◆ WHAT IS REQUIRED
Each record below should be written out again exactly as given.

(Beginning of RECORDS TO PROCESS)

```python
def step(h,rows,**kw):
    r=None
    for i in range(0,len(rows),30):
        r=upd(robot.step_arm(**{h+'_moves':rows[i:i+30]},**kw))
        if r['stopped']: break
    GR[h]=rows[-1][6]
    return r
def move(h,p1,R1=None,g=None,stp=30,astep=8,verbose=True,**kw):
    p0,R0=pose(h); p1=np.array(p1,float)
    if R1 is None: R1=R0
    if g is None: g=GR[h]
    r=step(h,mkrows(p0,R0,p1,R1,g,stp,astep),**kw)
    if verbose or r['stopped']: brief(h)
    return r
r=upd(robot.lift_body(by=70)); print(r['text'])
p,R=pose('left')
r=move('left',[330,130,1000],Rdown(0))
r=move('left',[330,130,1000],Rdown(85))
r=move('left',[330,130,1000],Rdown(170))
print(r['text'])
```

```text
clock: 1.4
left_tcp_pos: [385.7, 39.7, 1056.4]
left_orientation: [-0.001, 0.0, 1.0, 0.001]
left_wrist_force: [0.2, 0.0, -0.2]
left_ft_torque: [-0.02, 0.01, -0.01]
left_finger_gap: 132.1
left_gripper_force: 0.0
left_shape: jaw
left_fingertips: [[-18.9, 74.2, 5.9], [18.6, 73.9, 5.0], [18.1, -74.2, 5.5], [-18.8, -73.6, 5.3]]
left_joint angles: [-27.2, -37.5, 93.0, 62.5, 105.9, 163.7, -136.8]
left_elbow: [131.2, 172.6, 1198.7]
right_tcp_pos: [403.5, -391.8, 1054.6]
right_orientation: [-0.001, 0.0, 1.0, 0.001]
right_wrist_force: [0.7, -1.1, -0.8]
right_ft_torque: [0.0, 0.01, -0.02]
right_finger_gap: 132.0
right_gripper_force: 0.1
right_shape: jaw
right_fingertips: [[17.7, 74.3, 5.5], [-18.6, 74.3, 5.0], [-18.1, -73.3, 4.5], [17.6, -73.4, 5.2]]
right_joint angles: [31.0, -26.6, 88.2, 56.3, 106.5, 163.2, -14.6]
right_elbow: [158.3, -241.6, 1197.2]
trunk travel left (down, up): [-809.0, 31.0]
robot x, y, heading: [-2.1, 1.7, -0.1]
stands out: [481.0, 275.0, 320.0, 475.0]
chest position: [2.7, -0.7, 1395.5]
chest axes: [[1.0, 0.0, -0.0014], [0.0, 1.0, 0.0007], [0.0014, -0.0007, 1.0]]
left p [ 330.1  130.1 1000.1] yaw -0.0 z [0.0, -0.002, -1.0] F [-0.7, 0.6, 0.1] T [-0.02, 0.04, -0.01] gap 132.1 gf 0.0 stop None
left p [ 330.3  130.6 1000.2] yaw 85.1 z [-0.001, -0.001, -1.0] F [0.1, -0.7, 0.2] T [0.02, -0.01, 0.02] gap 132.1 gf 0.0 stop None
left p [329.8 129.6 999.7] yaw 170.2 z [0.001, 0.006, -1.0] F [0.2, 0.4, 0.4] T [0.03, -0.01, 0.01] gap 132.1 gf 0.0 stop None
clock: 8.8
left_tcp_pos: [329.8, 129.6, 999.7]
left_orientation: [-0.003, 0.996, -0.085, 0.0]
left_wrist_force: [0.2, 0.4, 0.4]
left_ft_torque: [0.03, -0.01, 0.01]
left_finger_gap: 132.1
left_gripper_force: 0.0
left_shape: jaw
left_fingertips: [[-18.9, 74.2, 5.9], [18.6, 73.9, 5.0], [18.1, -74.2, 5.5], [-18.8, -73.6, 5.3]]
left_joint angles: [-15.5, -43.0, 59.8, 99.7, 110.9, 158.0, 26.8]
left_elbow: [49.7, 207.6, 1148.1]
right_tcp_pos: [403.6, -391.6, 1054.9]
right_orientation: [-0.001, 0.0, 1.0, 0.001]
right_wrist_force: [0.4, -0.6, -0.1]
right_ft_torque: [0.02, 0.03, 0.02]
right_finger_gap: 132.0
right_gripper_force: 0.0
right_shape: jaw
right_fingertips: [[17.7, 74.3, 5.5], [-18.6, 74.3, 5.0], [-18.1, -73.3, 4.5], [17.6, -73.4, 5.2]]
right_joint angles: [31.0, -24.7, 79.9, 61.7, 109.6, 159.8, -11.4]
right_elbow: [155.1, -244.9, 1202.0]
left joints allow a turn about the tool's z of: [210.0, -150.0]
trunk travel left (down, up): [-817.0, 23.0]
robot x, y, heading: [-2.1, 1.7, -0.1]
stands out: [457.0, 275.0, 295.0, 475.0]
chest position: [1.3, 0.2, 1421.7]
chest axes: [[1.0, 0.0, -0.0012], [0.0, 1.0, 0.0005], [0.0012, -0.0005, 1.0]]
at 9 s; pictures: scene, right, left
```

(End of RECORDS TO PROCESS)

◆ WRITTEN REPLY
```python
def step(h,rows,**kw):
    r=None
    for i in range(0,len(rows),30):
        r=upd(robot.step_arm(**{h+'_moves':rows[i:i+30]},**kw))
        if r['stopped']: break
    GR[h]=rows[-1][6]
    return r
def move(h,p1,R1=None,g=None,stp=30,astep=8,verbose=True,**kw):
    p0,R0=pose(h); p1=np.array(p1,float)
    if R1 is None: R1=R0
    if g is None: g=GR[h]
    r=step(h,mkrows(p0,R0,p1,R1,g,stp,astep),**kw)
    if verbose or r['stopped']: brief(h)
    return r
r=upd(robot.lift_body(by=70)); print(r['text'])
p,R=pose('left')
r=move('left',[330,130,1000],Rdown(0))
r=move('left',[330,130,1000],Rdown(85))
r=move('left',[330,130,1000],Rdown(170))
print(r['text'])
```

```text
clock: 1.4
left_tcp_pos: [385.7, 39.7, 1056.4]
left_orientation: [-0.001, 0.0, 1.0, 0.001]
left_wrist_force: [0.2, 0.0, -0.2]
left_ft_torque: [-0.02, 0.01, -0.01]
left_finger_gap: 132.1
left_gripper_force: 0.0
left_shape: jaw
left_fingertips: [[-18.9, 74.2, 5.9], [18.6, 73.9, 5.0], [18.1, -74.2, 5.5], [-18.8, -73.6, 5.3]]
left_joint angles: [-27.2, -37.5, 93.0, 62.5, 105.9, 163.7, -136.8]
left_elbow: [131.2, 172.6, 1198.7]
right_tcp_pos: [403.5, -391.8, 1054.6]
right_orientation: [-0.001, 0.0, 1.0, 0.001]
right_wrist_force: [0.7, -1.1, -0.8]
right_ft_torque: [0.0, 0.01, -0.02]
right_finger_gap: 132.0
right_gripper_force: 0.1
right_shape: jaw
right_fingertips: [[17.7, 74.3, 5.5], [-18.6, 74.3, 5.0], [-18.1, -73.3, 4.5], [17.6, -73.4, 5.2]]
right_joint angles: [31.0, -26.6, 88.2, 56.3, 106.5, 163.2, -14.6]
right_elbow: [158.3, -241.6, 1197.2]
trunk travel left (down, up): [-809.0, 31.0]
robot x, y, heading: [-2.1, 1.7, -0.1]
stands out: [481.0, 275.0, 320.0, 475.0]
chest position: [2.7, -0.7, 1395.5]
chest axes: [[1.0, 0.0, -0.0014], [0.0, 1.0, 0.0007], [0.0014, -0.0007, 1.0]]
left p [ 330.1  130.1 1000.1] yaw -0.0 z [0.0, -0.002, -1.0] F [-0.7, 0.6, 0.1] T [-0.02, 0.04, -0.01] gap 132.1 gf 0.0 stop None
left p [ 330.3  130.6 1000.2] yaw 85.1 z [-0.001, -0.001, -1.0] F [0.1, -0.7, 0.2] T [0.02, -0.01, 0.02] gap 132.1 gf 0.0 stop None
left p [329.8 129.6 999.7] yaw 170.2 z [0.001, 0.006, -1.0] F [0.2, 0.4, 0.4] T [0.03, -0.01, 0.01] gap 132.1 gf 0.0 stop None
clock: 8.8
left_tcp_pos: [329.8, 129.6, 999.7]
left_orientation: [-0.003, 0.996, -0.085, 0.0]
left_wrist_force: [0.2, 0.4, 0.4]
left_ft_torque: [0.03, -0.01, 0.01]
left_finger_gap: 132.1
left_gripper_force: 0.0
left_shape: jaw
left_fingertips: [[-18.9, 74.2, 5.9], [18.6, 73.9, 5.0], [18.1, -74.2, 5.5], [-18.8, -73.6, 5.3]]
left_joint angles: [-15.5, -43.0, 59.8, 99.7, 110.9, 158.0, 26.8]
left_elbow: [49.7, 207.6, 1148.1]
right_tcp_pos: [403.6, -391.6, 1054.9]
right_orientation: [-0.001, 0.0, 1.0, 0.001]
right_wrist_force: [0.4, -0.6, -0.1]
right_ft_torque: [0.02, 0.03, 0.02]
right_finger_gap: 132.0
right_gripper_force: 0.0
right_shape: jaw
right_fingertips: [[17.7, 74.3, 5.5], [-18.6, 74.3, 5.0], [-18.1, -73.3, 4.5], [17.6, -73.4, 5.2]]
right_joint angles: [31.0, -24.7, 79.9, 61.7, 109.6, 159.8, -11.4]
right_elbow: [155.1, -244.9, 1202.0]
left joints allow a turn about the tool's z of: [210.0, -150.0]
trunk travel left (down, up): [-817.0, 23.0]
robot x, y, heading: [-2.1, 1.7, -0.1]
stands out: [457.0, 275.0, 295.0, 475.0]
chest position: [1.3, 0.2, 1421.7]
chest axes: [[1.0, 0.0, -0.0012], [0.0, 1.0, 0.0005], [0.0012, -0.0005, 1.0]]
at 9 s; pictures: scene, right, left
```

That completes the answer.